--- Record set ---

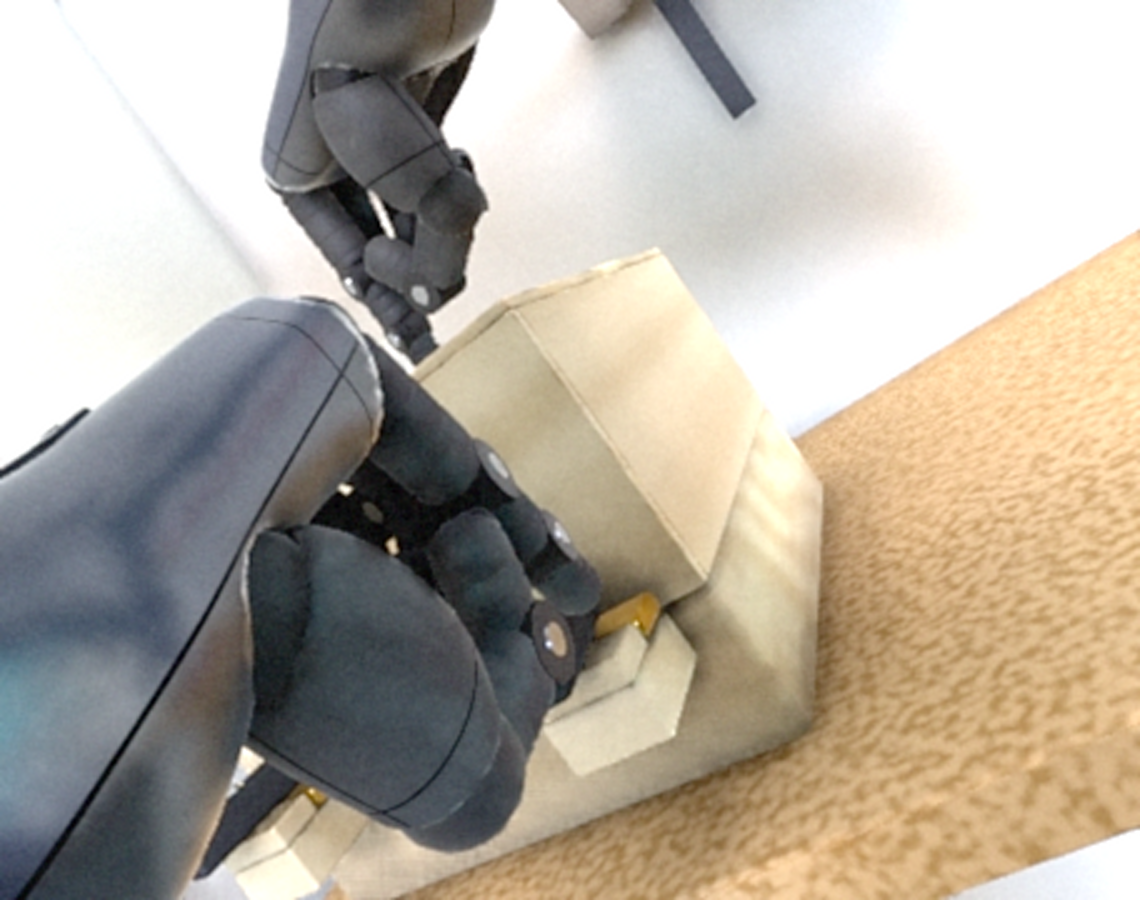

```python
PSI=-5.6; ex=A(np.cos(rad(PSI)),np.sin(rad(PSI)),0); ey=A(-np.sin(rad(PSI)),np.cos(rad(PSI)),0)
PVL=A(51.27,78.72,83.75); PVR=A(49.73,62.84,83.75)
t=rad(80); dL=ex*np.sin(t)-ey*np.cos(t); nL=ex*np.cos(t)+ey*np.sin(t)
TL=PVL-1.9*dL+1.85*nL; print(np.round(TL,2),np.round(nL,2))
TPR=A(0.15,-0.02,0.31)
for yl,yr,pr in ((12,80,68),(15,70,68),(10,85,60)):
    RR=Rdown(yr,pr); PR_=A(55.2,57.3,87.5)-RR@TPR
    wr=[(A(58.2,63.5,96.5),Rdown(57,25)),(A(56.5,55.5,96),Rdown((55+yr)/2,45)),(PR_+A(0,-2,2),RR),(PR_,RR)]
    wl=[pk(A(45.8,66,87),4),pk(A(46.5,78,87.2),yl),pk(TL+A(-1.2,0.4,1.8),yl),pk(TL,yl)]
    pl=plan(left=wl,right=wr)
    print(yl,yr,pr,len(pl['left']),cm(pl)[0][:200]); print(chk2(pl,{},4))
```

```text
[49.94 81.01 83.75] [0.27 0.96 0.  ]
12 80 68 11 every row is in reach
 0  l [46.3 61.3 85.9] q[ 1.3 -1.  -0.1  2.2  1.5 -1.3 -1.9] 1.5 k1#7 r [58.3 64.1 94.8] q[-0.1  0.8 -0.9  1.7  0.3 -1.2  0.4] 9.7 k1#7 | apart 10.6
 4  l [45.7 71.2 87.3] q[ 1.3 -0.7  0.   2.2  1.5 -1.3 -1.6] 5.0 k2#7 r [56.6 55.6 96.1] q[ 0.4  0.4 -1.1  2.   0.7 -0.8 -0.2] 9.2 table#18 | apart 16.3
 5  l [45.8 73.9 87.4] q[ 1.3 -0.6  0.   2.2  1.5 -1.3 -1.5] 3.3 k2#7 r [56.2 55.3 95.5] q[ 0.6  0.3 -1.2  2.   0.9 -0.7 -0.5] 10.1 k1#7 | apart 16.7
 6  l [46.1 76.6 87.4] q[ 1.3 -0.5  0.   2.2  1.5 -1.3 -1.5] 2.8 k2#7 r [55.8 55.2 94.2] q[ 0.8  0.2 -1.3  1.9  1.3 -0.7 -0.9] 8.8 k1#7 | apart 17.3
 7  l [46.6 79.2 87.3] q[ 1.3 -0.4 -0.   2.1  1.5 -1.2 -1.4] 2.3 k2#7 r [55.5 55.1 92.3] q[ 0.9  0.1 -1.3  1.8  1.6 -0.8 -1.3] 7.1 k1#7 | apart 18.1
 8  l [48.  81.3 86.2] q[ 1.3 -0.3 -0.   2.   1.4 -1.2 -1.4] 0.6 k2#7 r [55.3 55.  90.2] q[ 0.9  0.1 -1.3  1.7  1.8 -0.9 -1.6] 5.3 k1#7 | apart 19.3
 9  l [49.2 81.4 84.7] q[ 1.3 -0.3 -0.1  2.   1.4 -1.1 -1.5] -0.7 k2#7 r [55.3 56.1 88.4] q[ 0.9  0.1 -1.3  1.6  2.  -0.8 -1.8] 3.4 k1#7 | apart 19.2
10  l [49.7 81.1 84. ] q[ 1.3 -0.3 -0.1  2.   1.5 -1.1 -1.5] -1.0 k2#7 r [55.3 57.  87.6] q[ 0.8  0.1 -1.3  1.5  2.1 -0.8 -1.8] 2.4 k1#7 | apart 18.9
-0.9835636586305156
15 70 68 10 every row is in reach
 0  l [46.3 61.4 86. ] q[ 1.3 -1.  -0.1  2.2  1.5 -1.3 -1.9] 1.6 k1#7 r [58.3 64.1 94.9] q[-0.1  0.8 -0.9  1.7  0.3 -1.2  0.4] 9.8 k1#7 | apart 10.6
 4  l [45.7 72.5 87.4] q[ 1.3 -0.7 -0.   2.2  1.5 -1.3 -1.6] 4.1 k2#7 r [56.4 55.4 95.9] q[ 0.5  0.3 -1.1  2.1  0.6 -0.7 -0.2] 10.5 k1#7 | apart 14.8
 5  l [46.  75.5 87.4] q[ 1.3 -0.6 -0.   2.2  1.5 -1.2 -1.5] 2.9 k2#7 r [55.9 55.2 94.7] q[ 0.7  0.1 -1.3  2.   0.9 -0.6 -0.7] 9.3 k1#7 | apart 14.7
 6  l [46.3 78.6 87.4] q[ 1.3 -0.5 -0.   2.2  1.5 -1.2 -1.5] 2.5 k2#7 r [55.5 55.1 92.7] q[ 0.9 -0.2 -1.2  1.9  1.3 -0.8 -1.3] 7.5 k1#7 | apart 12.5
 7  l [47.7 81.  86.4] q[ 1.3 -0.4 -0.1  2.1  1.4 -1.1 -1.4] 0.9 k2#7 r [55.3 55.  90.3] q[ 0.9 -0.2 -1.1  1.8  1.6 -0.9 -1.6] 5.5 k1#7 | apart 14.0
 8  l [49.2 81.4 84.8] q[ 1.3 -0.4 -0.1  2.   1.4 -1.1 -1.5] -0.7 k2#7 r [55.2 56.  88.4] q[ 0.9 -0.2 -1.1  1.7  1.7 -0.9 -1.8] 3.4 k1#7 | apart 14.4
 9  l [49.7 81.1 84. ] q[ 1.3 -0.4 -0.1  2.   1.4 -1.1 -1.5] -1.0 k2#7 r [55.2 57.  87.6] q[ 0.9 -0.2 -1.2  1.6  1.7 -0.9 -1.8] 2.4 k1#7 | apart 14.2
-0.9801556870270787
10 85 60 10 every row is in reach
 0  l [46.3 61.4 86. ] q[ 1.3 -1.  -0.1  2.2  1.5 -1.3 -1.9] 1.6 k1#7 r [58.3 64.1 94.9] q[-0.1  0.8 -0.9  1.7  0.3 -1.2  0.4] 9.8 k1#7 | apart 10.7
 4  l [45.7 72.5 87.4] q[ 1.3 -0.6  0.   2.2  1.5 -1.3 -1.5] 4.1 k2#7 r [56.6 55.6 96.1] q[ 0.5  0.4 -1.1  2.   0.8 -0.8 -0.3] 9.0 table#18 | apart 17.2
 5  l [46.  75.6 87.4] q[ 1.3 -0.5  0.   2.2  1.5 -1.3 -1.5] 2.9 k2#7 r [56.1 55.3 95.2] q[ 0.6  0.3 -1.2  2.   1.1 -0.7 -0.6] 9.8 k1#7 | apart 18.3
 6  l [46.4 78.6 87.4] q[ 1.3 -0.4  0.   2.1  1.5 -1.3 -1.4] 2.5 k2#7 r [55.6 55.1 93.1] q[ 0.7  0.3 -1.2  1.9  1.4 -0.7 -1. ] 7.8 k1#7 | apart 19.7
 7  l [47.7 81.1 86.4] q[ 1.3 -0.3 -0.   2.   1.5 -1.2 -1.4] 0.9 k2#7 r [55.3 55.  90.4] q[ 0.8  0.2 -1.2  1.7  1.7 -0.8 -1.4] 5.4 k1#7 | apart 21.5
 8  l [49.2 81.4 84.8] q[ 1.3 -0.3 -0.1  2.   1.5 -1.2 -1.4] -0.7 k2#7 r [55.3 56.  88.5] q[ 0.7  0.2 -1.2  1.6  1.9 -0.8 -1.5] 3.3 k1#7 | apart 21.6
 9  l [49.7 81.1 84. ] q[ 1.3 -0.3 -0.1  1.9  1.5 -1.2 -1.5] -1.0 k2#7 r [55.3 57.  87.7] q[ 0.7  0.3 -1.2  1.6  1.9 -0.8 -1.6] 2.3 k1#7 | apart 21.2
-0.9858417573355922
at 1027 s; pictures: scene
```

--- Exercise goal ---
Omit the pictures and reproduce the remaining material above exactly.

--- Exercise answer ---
```python
PSI=-5.6; ex=A(np.cos(rad(PSI)),np.sin(rad(PSI)),0); ey=A(-np.sin(rad(PSI)),np.cos(rad(PSI)),0)
PVL=A(51.27,78.72,83.75); PVR=A(49.73,62.84,83.75)
t=rad(80); dL=ex*np.sin(t)-ey*np.cos(t); nL=ex*np.cos(t)+ey*np.sin(t)
TL=PVL-1.9*dL+1.85*nL; print(np.round(TL,2),np.round(nL,2))
TPR=A(0.15,-0.02,0.31)
for yl,yr,pr in ((12,80,68),(15,70,68),(10,85,60)):
    RR=Rdown(yr,pr); PR_=A(55.2,57.3,87.5)-RR@TPR
    wr=[(A(58.2,63.5,96.5),Rdown(57,25)),(A(56.5,55.5,96),Rdown((55+yr)/2,45)),(PR_+A(0,-2,2),RR),(PR_,RR)]
    wl=[pk(A(45.8,66,87),4),pk(A(46.5,78,87.2),yl),pk(TL+A(-1.2,0.4,1.8),yl),pk(TL,yl)]
    pl=plan(left=wl,right=wr)
    print(yl,yr,pr,len(pl['left']),cm(pl)[0][:200]); print(chk2(pl,{},4))
```

```text
[49.94 81.01 83.75] [0.27 0.96 0.  ]
12 80 68 11 every row is in reach
 0  l [46.3 61.3 85.9] q[ 1.3 -1.  -0.1  2.2  1.5 -1.3 -1.9] 1.5 k1#7 r [58.3 64.1 94.8] q[-0.1  0.8 -0.9  1.7  0.3 -1.2  0.4] 9.7 k1#7 | apart 10.6
 4  l [45.7 71.2 87.3] q[ 1.3 -0.7  0.   2.2  1.5 -1.3 -1.6] 5.0 k2#7 r [56.6 55.6 96.1] q[ 0.4  0.4 -1.1  2.   0.7 -0.8 -0.2] 9.2 table#18 | apart 16.3
 5  l [45.8 73.9 87.4] q[ 1.3 -0.6  0.   2.2  1.5 -1.3 -1.5] 3.3 k2#7 r [56.2 55.3 95.5] q[ 0.6  0.3 -1.2  2.   0.9 -0.7 -0.5] 10.1 k1#7 | apart 16.7
 6  l [46.1 76.6 87.4] q[ 1.3 -0.5  0.   2.2  1.5 -1.3 -1.5] 2.8 k2#7 r [55.8 55.2 94.2] q[ 0.8  0.2 -1.3  1.9  1.3 -0.7 -0.9] 8.8 k1#7 | apart 17.3
 7  l [46.6 79.2 87.3] q[ 1.3 -0.4 -0.   2.1  1.5 -1.2 -1.4] 2.3 k2#7 r [55.5 55.1 92.3] q[ 0.9  0.1 -1.3  1.8  1.6 -0.8 -1.3] 7.1 k1#7 | apart 18.1
 8  l [48.  81.3 86.2] q[ 1.3 -0.3 -0.   2.   1.4 -1.2 -1.4] 0.6 k2#7 r [55.3 55.  90.2] q[ 0.9  0.1 -1.3  1.7  1.8 -0.9 -1.6] 5.3 k1#7 | apart 19.3
 9  l [49.2 81.4 84.7] q[ 1.3 -0.3 -0.1  2.   1.4 -1.1 -1.5] -0.7 k2#7 r [55.3 56.1 88.4] q[ 0.9  0.1 -1.3  1.6  2.  -0.8 -1.8] 3.4 k1#7 | apart 19.2
10  l [49.7 81.1 84. ] q[ 1.3 -0.3 -0.1  2.   1.5 -1.1 -1.5] -1.0 k2#7 r [55.3 57.  87.6] q[ 0.8  0.1 -1.3  1.5  2.1 -0.8 -1.8] 2.4 k1#7 | apart 18.9
-0.9835636586305156
15 70 68 10 every row is in reach
 0  l [46.3 61.4 86. ] q[ 1.3 -1.  -0.1  2.2  1.5 -1.3 -1.9] 1.6 k1#7 r [58.3 64.1 94.9] q[-0.1  0.8 -0.9  1.7  0.3 -1.2  0.4] 9.8 k1#7 | apart 10.6
 4  l [45.7 72.5 87.4] q[ 1.3 -0.7 -0.   2.2  1.5 -1.3 -1.6] 4.1 k2#7 r [56.4 55.4 95.9] q[ 0.5  0.3 -1.1  2.1  0.6 -0.7 -0.2] 10.5 k1#7 | apart 14.8
 5  l [46.  75.5 87.4] q[ 1.3 -0.6 -0.   2.2  1.5 -1.2 -1.5] 2.9 k2#7 r [55.9 55.2 94.7] q[ 0.7  0.1 -1.3  2.   0.9 -0.6 -0.7] 9.3 k1#7 | apart 14.7
 6  l [46.3 78.6 87.4] q[ 1.3 -0.5 -0.   2.2  1.5 -1.2 -1.5] 2.5 k2#7 r [55.5 55.1 92.7] q[ 0.9 -0.2 -1.2  1.9  1.3 -0.8 -1.3] 7.5 k1#7 | apart 12.5
 7  l [47.7 81.  86.4] q[ 1.3 -0.4 -0.1  2.1  1.4 -1.1 -1.4] 0.9 k2#7 r [55.3 55.  90.3] q[ 0.9 -0.2 -1.1  1.8  1.6 -0.9 -1.6] 5.5 k1#7 | apart 14.0
 8  l [49.2 81.4 84.8] q[ 1.3 -0.4 -0.1  2.   1.4 -1.1 -1.5] -0.7 k2#7 r [55.2 56.  88.4] q[ 0.9 -0.2 -1.1  1.7  1.7 -0.9 -1.8] 3.4 k1#7 | apart 14.4
 9  l [49.7 81.1 84. ] q[ 1.3 -0.4 -0.1  2.   1.4 -1.1 -1.5] -1.0 k2#7 r [55.2 57.  87.6] q[ 0.9 -0.2 -1.2  1.6  1.7 -0.9 -1.8] 2.4 k1#7 | apart 14.2
-0.9801556870270787
10 85 60 10 every row is in reach
 0  l [46.3 61.4 86. ] q[ 1.3 -1.  -0.1  2.2  1.5 -1.3 -1.9] 1.6 k1#7 r [58.3 64.1 94.9] q[-0.1  0.8 -0.9  1.7  0.3 -1.2  0.4] 9.8 k1#7 | apart 10.7
 4  l [45.7 72.5 87.4] q[ 1.3 -0.6  0.   2.2  1.5 -1.3 -1.5] 4.1 k2#7 r [56.6 55.6 96.1] q[ 0.5  0.4 -1.1  2.   0.8 -0.8 -0.3] 9.0 table#18 | apart 17.2
 5  l [46.  75.6 87.4] q[ 1.3 -0.5  0.   2.2  1.5 -1.3 -1.5] 2.9 k2#7 r [56.1 55.3 95.2] q[ 0.6  0.3 -1.2  2.   1.1 -0.7 -0.6] 9.8 k1#7 | apart 18.3
 6  l [46.4 78.6 87.4] q[ 1.3 -0.4  0.   2.1  1.5 -1.3 -1.4] 2.5 k2#7 r [55.6 55.1 93.1] q[ 0.7  0.3 -1.2  1.9  1.4 -0.7 -1. ] 7.8 k1#7 | apart 19.7
 7  l [47.7 81.1 86.4] q[ 1.3 -0.3 -0.   2.   1.5 -1.2 -1.4] 0.9 k2#7 r [55.3 55.  90.4] q[ 0.8  0.2 -1.2  1.7  1.7 -0.8 -1.4] 5.4 k1#7 | apart 21.5
 8  l [49.2 81.4 84.8] q[ 1.3 -0.3 -0.1  2.   1.5 -1.2 -1.4] -0.7 k2#7 r [55.3 56.  88.5] q[ 0.7  0.2 -1.2  1.6  1.9 -0.8 -1.5] 3.3 k1#7 | apart 21.6
 9  l [49.7 81.1 84. ] q[ 1.3 -0.3 -0.1  1.9  1.5 -1.2 -1.5] -1.0 k2#7 r [55.3 57.  87.7] q[ 0.7  0.3 -1.2  1.6  1.9 -0.8 -1.6] 2.3 k1#7 | apart 21.2
-0.9858417573355922
at 1027 s; pictures: scene
```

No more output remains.